All Transgenic Classes – This class shows all of the transgenic classes organized by layer. Within each layer is 1-2 excitatory subclasses and the 3 major inhibitory subclasses, Pv, Sst, and Vip. It is best used with Mouse projects.
Excitatory Transgenic Classes – This class will show exclusively the excitatory transgenic subclasses. Because layer is a part of this class definition this matrix is also organized by layer. It can be combined with Inhibitory Transgenic Classes or Inhibitory Transgenic Classes by layer and is best used with Mouse projects.
Inhibitory Transgenic Classes by layer – This class will show all inhibitory subclasses combined and organized by layer.
Inhbitory Transgenic Classes - This class shows each inhibitory subclass collapsed across layers.
All Cells – This class will show all cells organized by layer.
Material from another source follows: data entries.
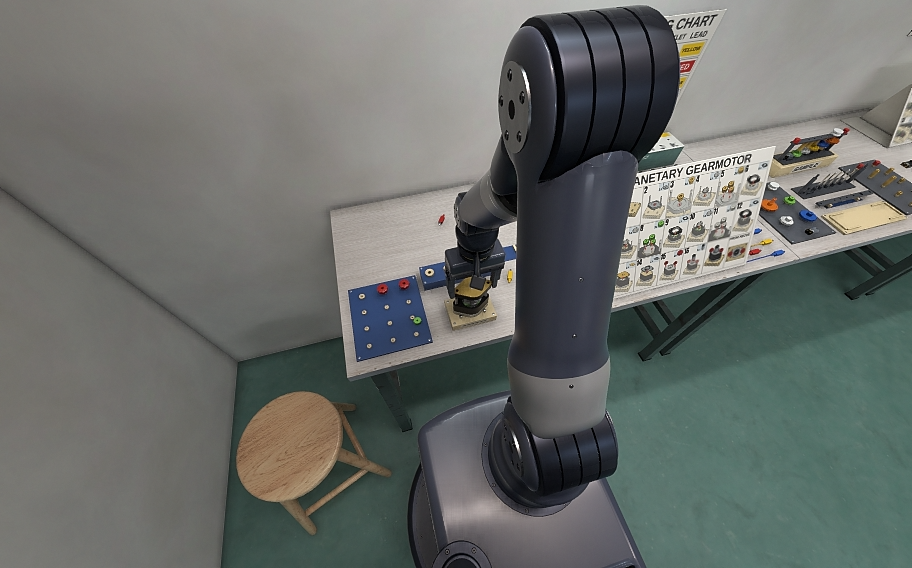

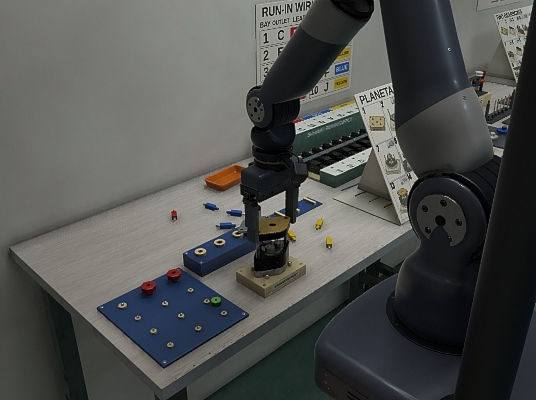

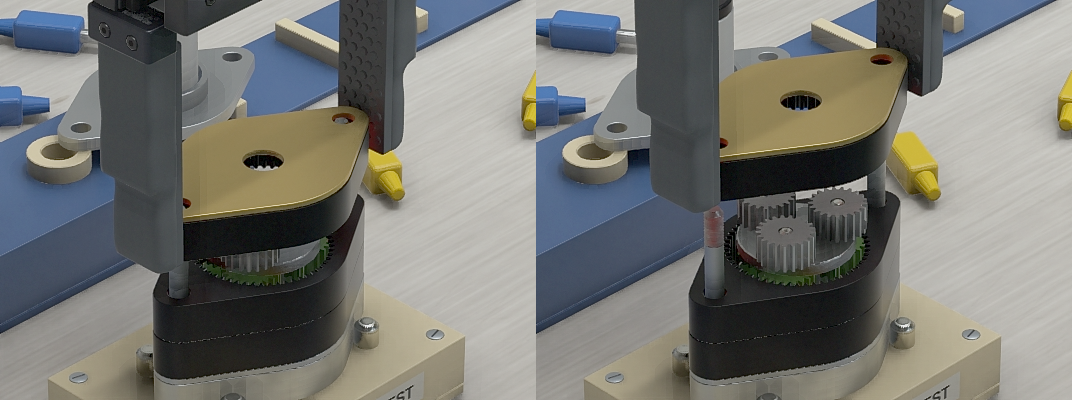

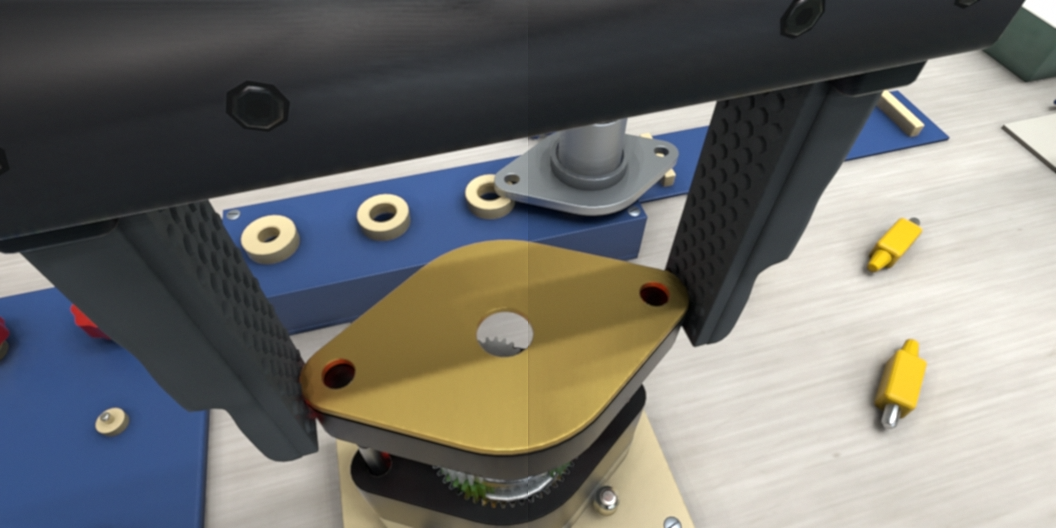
This matrix may be used with either Mouse or Human projects and is the best to view both projects simultaneously.
Pyramidal Cells – This class shows cells that were given a pyramidal morphology or spiny dendrite designation and is organized by layer. This is best used for Human projects, though can also be used for Mouse projects.
Non-Pyramidal Cells – This shows cells that were given a non-spiny dendrite designation and is organized by layer. It can be combined with Pyramidal Cells.